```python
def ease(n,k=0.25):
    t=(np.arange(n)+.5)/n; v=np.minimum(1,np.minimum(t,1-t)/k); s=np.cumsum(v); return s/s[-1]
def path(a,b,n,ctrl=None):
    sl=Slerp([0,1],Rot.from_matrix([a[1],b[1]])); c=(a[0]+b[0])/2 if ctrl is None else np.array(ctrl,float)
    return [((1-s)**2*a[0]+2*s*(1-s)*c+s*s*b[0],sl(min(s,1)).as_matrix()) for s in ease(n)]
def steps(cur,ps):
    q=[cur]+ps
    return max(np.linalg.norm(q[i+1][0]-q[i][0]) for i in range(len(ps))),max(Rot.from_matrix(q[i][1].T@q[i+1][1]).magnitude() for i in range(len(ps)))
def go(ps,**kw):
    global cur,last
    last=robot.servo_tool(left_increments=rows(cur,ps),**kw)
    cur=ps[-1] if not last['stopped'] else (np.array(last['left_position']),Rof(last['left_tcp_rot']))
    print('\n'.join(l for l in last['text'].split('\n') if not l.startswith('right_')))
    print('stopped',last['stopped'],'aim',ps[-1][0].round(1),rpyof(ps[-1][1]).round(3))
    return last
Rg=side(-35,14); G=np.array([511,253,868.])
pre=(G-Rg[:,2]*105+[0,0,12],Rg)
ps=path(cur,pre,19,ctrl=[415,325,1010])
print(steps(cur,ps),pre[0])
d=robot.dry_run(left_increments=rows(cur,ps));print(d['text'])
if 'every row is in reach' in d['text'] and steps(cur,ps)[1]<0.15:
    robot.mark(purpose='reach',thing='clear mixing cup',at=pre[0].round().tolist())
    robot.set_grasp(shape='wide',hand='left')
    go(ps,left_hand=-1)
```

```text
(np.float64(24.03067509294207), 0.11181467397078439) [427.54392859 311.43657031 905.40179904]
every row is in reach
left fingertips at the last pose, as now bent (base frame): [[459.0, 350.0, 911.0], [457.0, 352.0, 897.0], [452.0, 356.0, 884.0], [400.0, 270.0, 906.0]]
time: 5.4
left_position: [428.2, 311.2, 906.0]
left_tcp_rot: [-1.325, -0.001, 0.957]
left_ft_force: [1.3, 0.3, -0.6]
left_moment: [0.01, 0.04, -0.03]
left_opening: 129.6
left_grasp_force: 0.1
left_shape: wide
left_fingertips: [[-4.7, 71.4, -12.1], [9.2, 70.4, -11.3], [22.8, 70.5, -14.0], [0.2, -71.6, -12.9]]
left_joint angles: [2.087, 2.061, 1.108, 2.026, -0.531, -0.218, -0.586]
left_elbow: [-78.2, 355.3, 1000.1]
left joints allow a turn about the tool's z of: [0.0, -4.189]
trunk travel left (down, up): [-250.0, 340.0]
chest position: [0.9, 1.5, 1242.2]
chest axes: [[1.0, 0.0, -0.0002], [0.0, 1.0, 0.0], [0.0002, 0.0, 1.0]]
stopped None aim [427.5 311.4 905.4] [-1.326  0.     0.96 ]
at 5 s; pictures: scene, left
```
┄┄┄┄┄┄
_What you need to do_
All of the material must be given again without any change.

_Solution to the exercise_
```python
def ease(n,k=0.25):
    t=(np.arange(n)+.5)/n; v=np.minimum(1,np.minimum(t,1-t)/k); s=np.cumsum(v); return s/s[-1]
def path(a,b,n,ctrl=None):
    sl=Slerp([0,1],Rot.from_matrix([a[1],b[1]])); c=(a[0]+b[0])/2 if ctrl is None else np.array(ctrl,float)
    return [((1-s)**2*a[0]+2*s*(1-s)*c+s*s*b[0],sl(min(s,1)).as_matrix()) for s in ease(n)]
def steps(cur,ps):
    q=[cur]+ps
    return max(np.linalg.norm(q[i+1][0]-q[i][0]) for i in range(len(ps))),max(Rot.from_matrix(q[i][1].T@q[i+1][1]).magnitude() for i in range(len(ps)))
def go(ps,**kw):
    global cur,last
    last=robot.servo_tool(left_increments=rows(cur,ps),**kw)
    cur=ps[-1] if not last['stopped'] else (np.array(last['left_position']),Rof(last['left_tcp_rot']))
    print('\n'.join(l for l in last['text'].split('\n') if not l.startswith('right_')))
    print('stopped',last['stopped'],'aim',ps[-1][0].round(1),rpyof(ps[-1][1]).round(3))
    return last
Rg=side(-35,14); G=np.array([511,253,868.])
pre=(G-Rg[:,2]*105+[0,0,12],Rg)
ps=path(cur,pre,19,ctrl=[415,325,1010])
print(steps(cur,ps),pre[0])
d=robot.dry_run(left_increments=rows(cur,ps));print(d['text'])
if 'every row is in reach' in d['text'] and steps(cur,ps)[1]<0.15:
    robot.mark(purpose='reach',thing='clear mixing cup',at=pre[0].round().tolist())
    robot.set_grasp(shape='wide',hand='left')
    go(ps,left_hand=-1)
```

```text
(np.float64(24.03067509294207), 0.11181467397078439) [427.54392859 311.43657031 905.40179904]
every row is in reach
left fingertips at the last pose, as now bent (base frame): [[459.0, 350.0, 911.0], [457.0, 352.0, 897.0], [452.0, 356.0, 884.0], [400.0, 270.0, 906.0]]
time: 5.4
left_position: [428.2, 311.2, 906.0]
left_tcp_rot: [-1.325, -0.001, 0.957]
left_ft_force: [1.3, 0.3, -0.6]
left_moment: [0.01, 0.04, -0.03]
left_opening: 129.6
left_grasp_force: 0.1
left_shape: wide
left_fingertips: [[-4.7, 71.4, -12.1], [9.2, 70.4, -11.3], [22.8, 70.5, -14.0], [0.2, -71.6, -12.9]]
left_joint angles: [2.087, 2.061, 1.108, 2.026, -0.531, -0.218, -0.586]
left_elbow: [-78.2, 355.3, 1000.1]
left joints allow a turn about the tool's z of: [0.0, -4.189]
trunk travel left (down, up): [-250.0, 340.0]
chest position: [0.9, 1.5, 1242.2]
chest axes: [[1.0, 0.0, -0.0002], [0.0, 1.0, 0.0], [0.0002, 0.0, 1.0]]
stopped None aim [427.5 311.4 905.4] [-1.326  0.     0.96 ]
at 5 s; pictures: scene, left
```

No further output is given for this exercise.